Los datos apuntan a una economía más repartida, pero no garantizan rentabilidad
La lectura de Wells Fargo llega con varios datos detrás. El ISM Manufacturing PMI de julio se situó en el 55,6%, 2,3 puntos por encima de junio y en su nivel más alto desde mayo de 2022. Un dato por encima de 50 indica expansión del sector manufacturero, así que no hablamos solo de una narrativa bursátil: también hay señales en la economía real.
La firma también apunta a que el gasto de capital no ligado directamente a la IA crece alrededor de un 10% interanual y que el crédito comercial e industrial acelera. En bolsa, el sector industrial del S&P 500 ha subido cerca del 20% en lo que va de 2026, según las cifras citadas por Wells Fargo, solo por detrás de energía y tecnología.
Aquí conviene poner el freno. Que un sector esté funcionando bien no significa que todo lo que lleve la etiqueta “IA industrial” vaya a hacerlo bien. Muchas empresas ya descuentan parte de esa expectativa en precio. Y si el inversor español intenta capturar la tendencia con productos temáticos, debería mirar costes, divisa, concentración y liquidez antes de decidir. Para ampliar contexto, tiene sentido comparar antes cómo funcionan los ETFs de IA y los ETFs de semiconductores, porque no compran exactamente el mismo tipo de exposición.

La gran incógnita está en la energía, el agua y los permisos
Kwon calcula que hay unos 40 grandes centros de datos en construcción y más de 100 planificados, con focos importantes en Texas, Georgia, Virginia y Pensilvania. La cifra es relevante porque muestra que el ciclo de inversión todavía podría tener recorrido. Pero también enseña dónde está el riesgo.
Los centros de datos consumen mucha energía y pueden generar rechazo local por agua, ruido, red eléctrica y costes para las comunidades.
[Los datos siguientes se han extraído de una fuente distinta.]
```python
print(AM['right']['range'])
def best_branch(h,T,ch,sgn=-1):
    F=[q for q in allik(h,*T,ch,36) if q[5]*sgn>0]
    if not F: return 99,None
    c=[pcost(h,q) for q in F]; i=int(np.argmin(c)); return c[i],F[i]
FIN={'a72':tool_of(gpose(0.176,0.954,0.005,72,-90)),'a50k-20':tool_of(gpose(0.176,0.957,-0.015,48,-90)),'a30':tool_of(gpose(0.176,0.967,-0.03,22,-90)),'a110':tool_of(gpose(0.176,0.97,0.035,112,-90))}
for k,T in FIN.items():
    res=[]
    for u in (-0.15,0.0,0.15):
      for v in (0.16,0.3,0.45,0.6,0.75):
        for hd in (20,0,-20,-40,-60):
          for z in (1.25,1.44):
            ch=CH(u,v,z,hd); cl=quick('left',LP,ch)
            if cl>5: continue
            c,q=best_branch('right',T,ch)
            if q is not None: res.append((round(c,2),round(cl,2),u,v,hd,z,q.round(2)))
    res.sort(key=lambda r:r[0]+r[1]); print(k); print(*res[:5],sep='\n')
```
Texas ya ha ordenado revisar nuevos proyectos antes de conectarlos a la red, en un momento en el que las solicitudes de conexión ligadas a centros de datos suponen una parte muy elevada de la demanda futura prevista. Esto no elimina el crecimiento, pero sí puede ralentizarlo o encarecerlo.
ConstructConnect también advierte de que buena parte de la cartera futura está en fase de preconstrucción y no tiene garantizado el inicio de obra. Para una empresa industrial, un proyecto retrasado puede significar pedidos que tardan más en convertirse en ingresos. Para un inversor, eso se traduce en un riesgo claro: el relato puede ir más rápido que los beneficios reales.
Qué cambia para una cartera de largo plazo
Para un inversor español con una cartera diversificada, la primera pregunta debería ser muy práctica: ¿ya tengo exposición a esto? Si invierte en productos globales o estadounidenses, probablemente sí. Un fondo o ETF ligado al S&P 500 ya incorpora tecnológicas, industriales, energía y compañías que pueden beneficiarse directa o indirectamente del ciclo de centros de datos. Por eso conviene revisar los ETFs del S&P 500 antes de añadir más capas temáticas.
La segunda pregunta es cuánto peso tiene sentido dar a una tendencia que ya ha subido mucho. La IA puede ser una transformación real y, al mismo tiempo, estar cara en algunas partes del mercado. No son ideas incompatibles. Una buena temática no siempre es una buena inversión si se compra tarde, caro o con demasiado peso en cartera.
Y la tercera es el vehículo. No es lo mismo comprar acciones sueltas de industriales, usar un ETF temático, invertir en un índice amplio o mantener una cartera global. Cambian los costes, la diversificación, la fiscalidad, la divisa y el riesgo de concentración. En inversión, muchas veces lo difícil no es encontrar la historia atractiva, sino decidir cuánto riesgo merece dentro de una cartera que debe sobrevivir a más de una moda.
La señal de Wells Fargo importa porque sugiere que el dinero de la IA empieza a llegar a la economía física. Pero el inversor no debería leerlo como una invitación a perseguir la subida. La decisión sensata es revisar exposición, costes y concentración, y recordar que incluso las tendencias más potentes tienen ciclos, retrasos y precios que pueden dejar poco margen de error.